Fred Moten is a teacher and writer whose areas of study and practice include Black Literary, Aural and Visual Culture, Critical Theory, Performance Studies, and Poetry and Poetics. He is especially concerned with the social force and social origins of black expressive cultural practices. In particular, Moten is interested in the relation between insurgent social movement and experimental art, and has been preoccupied with understanding these fields of endeavour as indissolubly linked and irreducibly popular.
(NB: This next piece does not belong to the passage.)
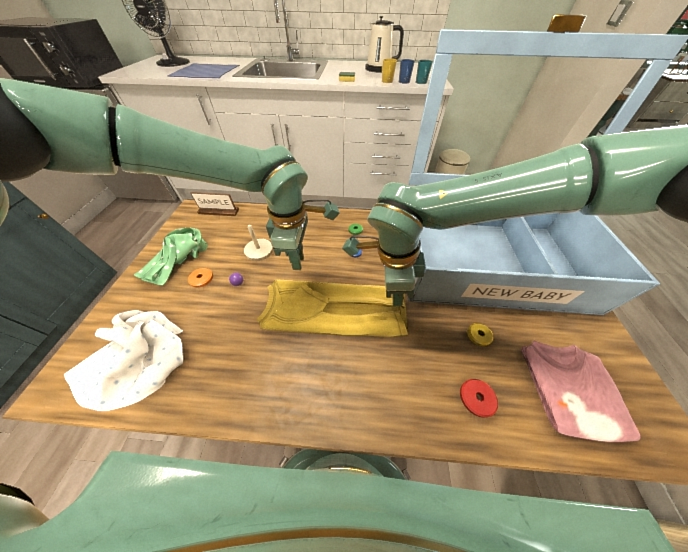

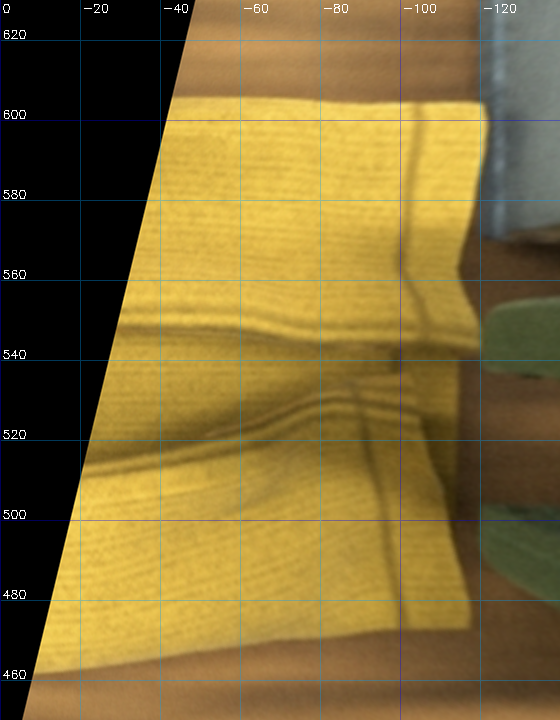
Over the last 25 years, Moten has addressed these concerns, by way of poetry and criticism, in a number of books, including “In the Break: The Aesthetics of the Black Radical Tradition” (University of Minnesota Press, 2003); Hughson’s Tavern” (Leon Works, 2009); “B. Jenkins” (Duke University Press, 2010); “The Feel Trio” (Letter Machine Editions, 2014); “The Little Edges” (Wesleyan University Press, 2015); “The Service Porch” (Letter Machine Editions, 2016); and “consent not to be a single being” (Duke University Press, 2017, 2018).
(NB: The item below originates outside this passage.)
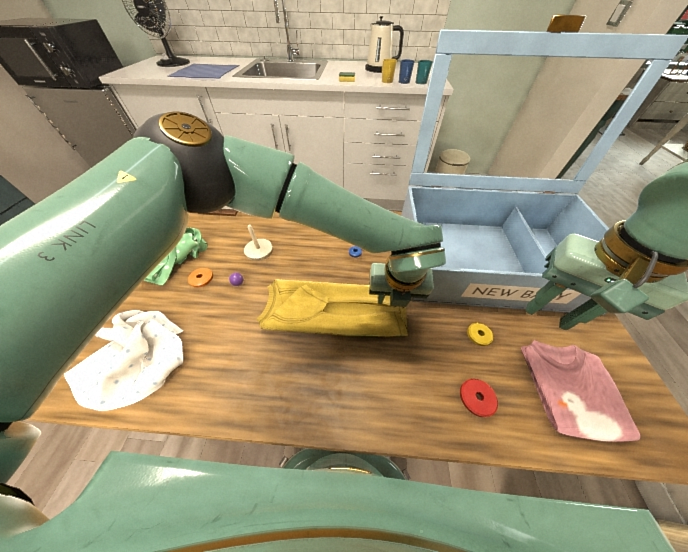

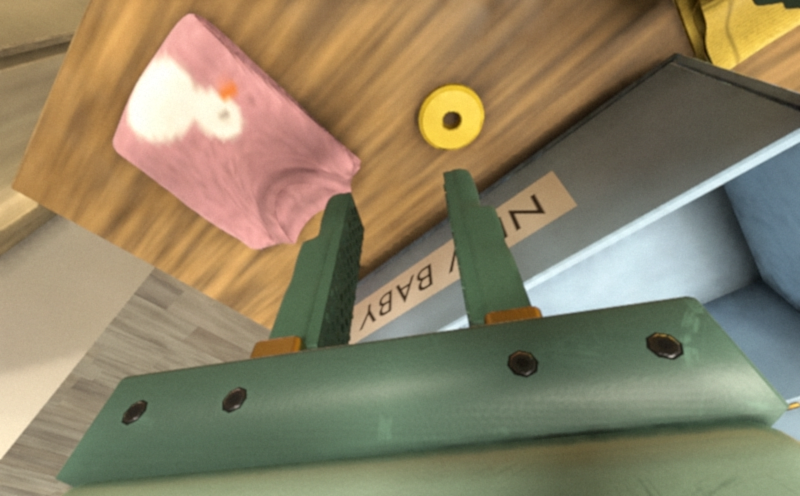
Moten is engaged in long-term collaborations with theorist Stefano Harney and artist Wu Tsang. With Harney, he is co-author of “The Undercommons: Fugitive Planning and Black Study” (Minor Compositions/Autonomedia, 2013) and “A Poetics of the Undercommons” (Sputnik and Fizzle, 2016), and with Tsang, “Who touched me?” (If I Can't Dance, I Don't Want to be Part of Your Revolution, 2016). Tsang and Moten are also co-workers in the project Gravitational Feel, iterations of which have been shown or performed at venues including If I Can't Dance I Don't Want To Be A Part of Your Revolution, Amsterdam, Netherlands; Tate Modern, London, United Kingdom; and the New Museum, New York. Moten has also collaborated with the artists and artist collectives Arika, Freethought, Andrea Geyer, Arthur Jafa, MPA, Ultra-red, and Suné Woods.
Moten lives in New York with his partner and long-term intellectual collaborator, Laura Harris, and their children, Lorenzo and Julian. He has served on the editorial boards of Callaloo, Discourse, American Quarterly, and Social Text; as a member of the Critical Theory Institute at the University of California, Irvine; on the board of directors of the Center for Lesbian and Gay Studies, City University of New York; and on the advisory board of Issues in Critical Investigation, Vanderbilt University. Moten received an A.B. from Harvard and a Ph.D. from the University of California, Berkeley. He teaches in the Department of Performance Studies at New York University.